Perniosis is a self-limited condition, manifesting as erythematous plaques or nodules following exposure to cold and damp conditions. It was first reported in 1902 by Hochsinger2 as tender submental plaques occurring in children after exposure to cold weather. Since then, reports of perniosis have been described in equestrians and long-distance cyclists as well as in the context of other outdoor activities.3-5 In all cases, patients developed perniosis at sites of exposure to cold or damp conditions.
Perniosis arising in patients using ice pack therapy is a rare and recent phenomenon, with only 3 other known reported cases.6,7 In all cases, including ours, patients reported treating chronic low back pain with ice packs for more than 2 hours per day. Clinical presentations included erythematous to purpuric plaques with ulceration on the lower back or buttocks that reoccurred with subsequent use of ice packs.

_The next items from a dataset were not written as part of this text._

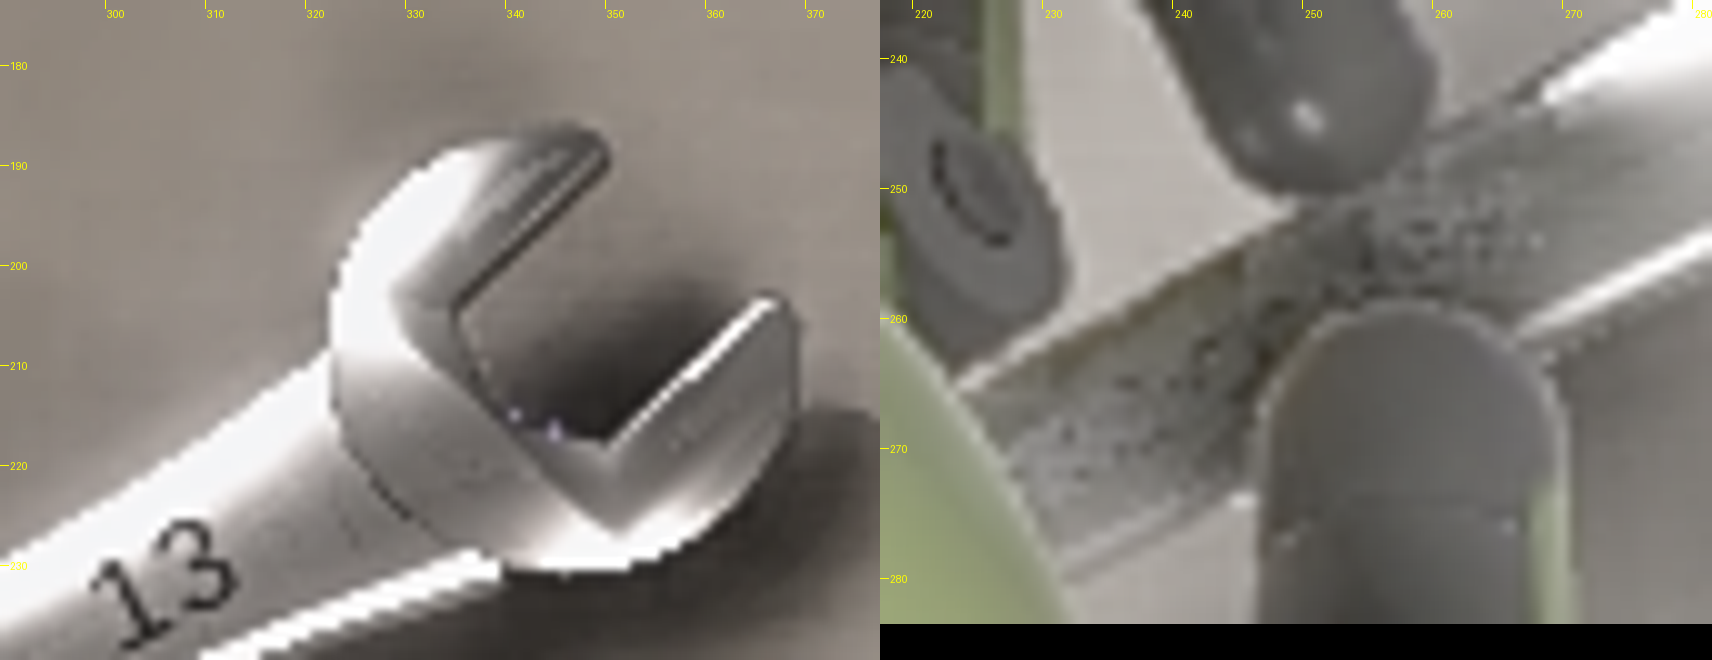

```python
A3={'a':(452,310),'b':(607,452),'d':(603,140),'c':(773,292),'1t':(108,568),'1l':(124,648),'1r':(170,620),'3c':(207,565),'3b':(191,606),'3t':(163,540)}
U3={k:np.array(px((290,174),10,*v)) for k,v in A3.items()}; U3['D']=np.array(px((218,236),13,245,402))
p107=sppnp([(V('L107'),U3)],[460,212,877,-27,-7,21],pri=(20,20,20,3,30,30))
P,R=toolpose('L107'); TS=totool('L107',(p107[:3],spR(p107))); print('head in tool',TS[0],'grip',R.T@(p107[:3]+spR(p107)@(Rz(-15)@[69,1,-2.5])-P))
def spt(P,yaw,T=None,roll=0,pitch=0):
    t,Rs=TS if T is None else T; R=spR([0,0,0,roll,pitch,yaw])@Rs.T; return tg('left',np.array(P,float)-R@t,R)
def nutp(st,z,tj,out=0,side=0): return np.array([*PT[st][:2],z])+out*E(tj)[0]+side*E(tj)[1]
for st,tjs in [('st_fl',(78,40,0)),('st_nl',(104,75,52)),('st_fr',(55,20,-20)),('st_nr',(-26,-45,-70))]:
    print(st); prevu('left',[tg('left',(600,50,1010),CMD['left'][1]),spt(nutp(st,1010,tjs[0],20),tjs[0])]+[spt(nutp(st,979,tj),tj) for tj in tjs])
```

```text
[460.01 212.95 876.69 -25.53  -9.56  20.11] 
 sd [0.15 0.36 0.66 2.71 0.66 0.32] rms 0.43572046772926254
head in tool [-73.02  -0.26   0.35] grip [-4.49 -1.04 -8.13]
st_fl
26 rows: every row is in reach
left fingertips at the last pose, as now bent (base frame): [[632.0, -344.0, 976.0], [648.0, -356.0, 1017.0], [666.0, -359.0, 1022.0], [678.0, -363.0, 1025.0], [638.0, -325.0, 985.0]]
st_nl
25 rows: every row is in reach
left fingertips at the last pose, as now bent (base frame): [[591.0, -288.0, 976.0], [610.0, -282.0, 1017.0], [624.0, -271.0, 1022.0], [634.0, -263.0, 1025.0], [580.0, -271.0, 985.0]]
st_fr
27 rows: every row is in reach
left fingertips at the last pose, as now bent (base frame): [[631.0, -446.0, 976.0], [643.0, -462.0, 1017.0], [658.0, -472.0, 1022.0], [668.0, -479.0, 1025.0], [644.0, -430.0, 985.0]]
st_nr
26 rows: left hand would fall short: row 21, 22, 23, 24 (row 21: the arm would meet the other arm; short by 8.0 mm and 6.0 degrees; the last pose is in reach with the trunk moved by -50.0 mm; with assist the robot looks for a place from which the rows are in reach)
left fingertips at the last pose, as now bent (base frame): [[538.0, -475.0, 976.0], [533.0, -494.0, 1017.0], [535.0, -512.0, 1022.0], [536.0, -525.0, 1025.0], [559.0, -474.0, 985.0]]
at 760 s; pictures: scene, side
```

No concomitant CTD was reported.6
Much controversy exists as to whether idiopathic perniosis (IP) increases susceptibility to acquiring an autoimmune disease or if IP is a form of CTD that follows a more indolent course.8 In a prospective study of 33 patients with underlying IP, no patients developed lupus erythematosus (LE), with a median follow-up of 38 months.9 A study by Crowson and Magro8 revealed that 18 of 39 patients with perniotic lesions had an associated systemic disease including LE, human immunodeficiency virus, viral hepatitis, rheumatoid arthritis, cryofibrinogenemia, hypergammaglobulinemia, iritis, or Crohn disease. Of the 21 other patients who had no underlying CTD or systemic disease, 10 had a positive ANA test but no systemic symptoms; therefore, all 21 of these patients were classified as cases of IP.8
Cutaneous biopsy to distinguish between IP and autoimmune perniosis remains controversial; perniotic lesions and discoid LE share histopathologic features,9 as was evident with our case, which demonstrated overlapping findings of vacuolar change with superficial and deep perivascular and periadnexal lymphoid infiltrates. Typical features of IP include thrombosed capillaries in the papillary dermis and lymphocytic exocytosis localized to the acrosyringia, whereas secondary perniosis has superficial and deep perivascular and perieccrine lymphocytic infiltrates with vascular thrombosis in the reticular dermis. Vascular ectasia, dermal mucinosis, basement membrane zone thickening, and erythrocyte extravasation are not reliable and may be seen in both cases.8 One study revealed the only significant difference between both entities was the perieccrine distribution of lymphocytic infiltrate in cases of IP (P=.007), whereas an absence of perieccrine involvement was noted in autoimmune cases.9
Direct immunofluorescence (DIF) may help differentiate IP from autoimmune perniosis. In a prospective study by Viguier et al,9 6 of 9 patients with IP had negative DIF and 3 had slight nonspecific C3 immunoreactivity of dermal vessels. Conversely, in patients with autoimmune perniosis, positive DIF with the lupus band test was seen in 3 of 7 patients, all who had a positive ANA test9; however, positive ANA levels also were reported in patients with autoimmune perniosis but negative DIF, suggesting that DIF lacks specificity in diagnosing autoimmune perniosis.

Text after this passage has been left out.